OOS follows up on the management of Samples and Results, in case the test result reported by the first analyst is outside the limit prescribed by the specification. An investigation process is then initiated to determine if the root cause of the Out-of-Specification result is assignable (instrument error, analyst error, etc.) or non-assignable. Depending on this, the testing is either repeated by the first analyst, or a 2nd or 3rd analyst are involved, or the sample is re-sampled and a re-test plan is approved and implemented. All this can be recorded in the system and linked to the other related records (Samples, Deviations, CAPA, etc.).
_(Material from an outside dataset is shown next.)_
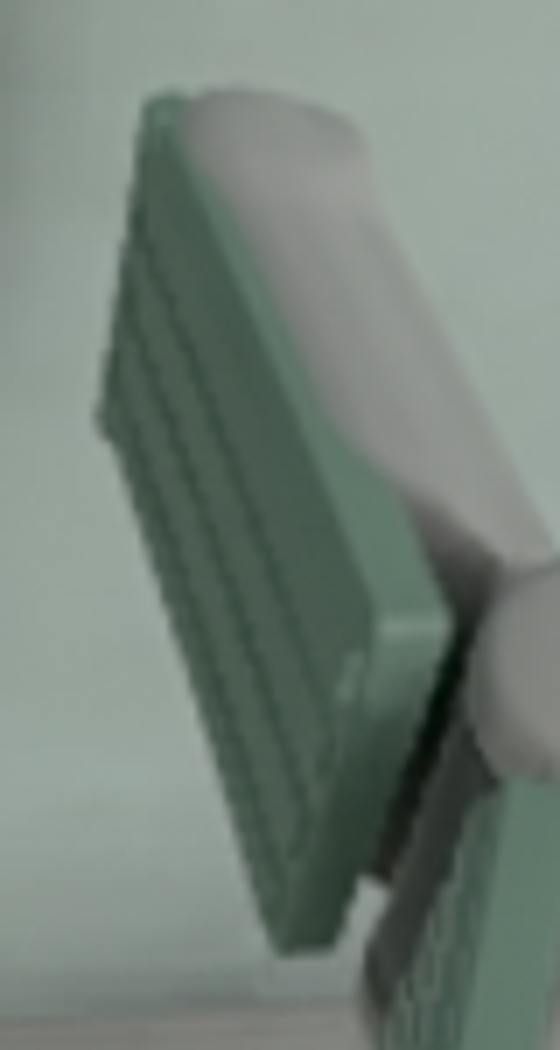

Complaints handling is an element of the Quality System in both the pharmaceutical industry, and ISO 17025 accredited laboratories. The aim is to retain customers, comply with regulations and avoid potential disputes over product quality or service. The customer complaint management system enables users to record, investigate, and respond to complaints. In addition, it is also suitable to track trends in complaints, enabling the management reporting and follow-up on the implementation of the CAPA actions.

Audits by government bodies, regulatory authorities, customers, or in-house, examine critical processes identify gaps and help laboratories and companies to improve quality. The Audit management module enables efficient recording of audits, observations and the management and implementation of the appropriate corrective and preventive actions (CAPAs) to ensure proper resolution and communication of remediation to the auditor.

The Vendor approval system was designed to ensure that suppliers of materials and services selected by the company, are reliable, have adequate quality, and that they deliver on time, and accurately according to the specifications and purchase orders. The Vendor qualification module allows standardization of the supplier approval process according to defined criteria, related to the type and criticality of the deliveries. The module offers effective reporting, based on the supplier group, type of approval, etc., and enables tracking the deviations in deliveries or the resolution of CAPA actions. This extends the company’s Quality System towards its supply chain partners.

Risk management is a systematic approach to the analysis, evaluation, mitigation, and re-evaluation of risks, particularly required in the pharmaceutical and medical device industry and ISO 17025 accredited laboratories. The risk management module enables the integration of risk management processes with other quality management processes – deviations, changes, complaints and audit observations – to facilitate the implementation and maintenance of a risk management program in accordance with ICH Q9 and ISO 14971.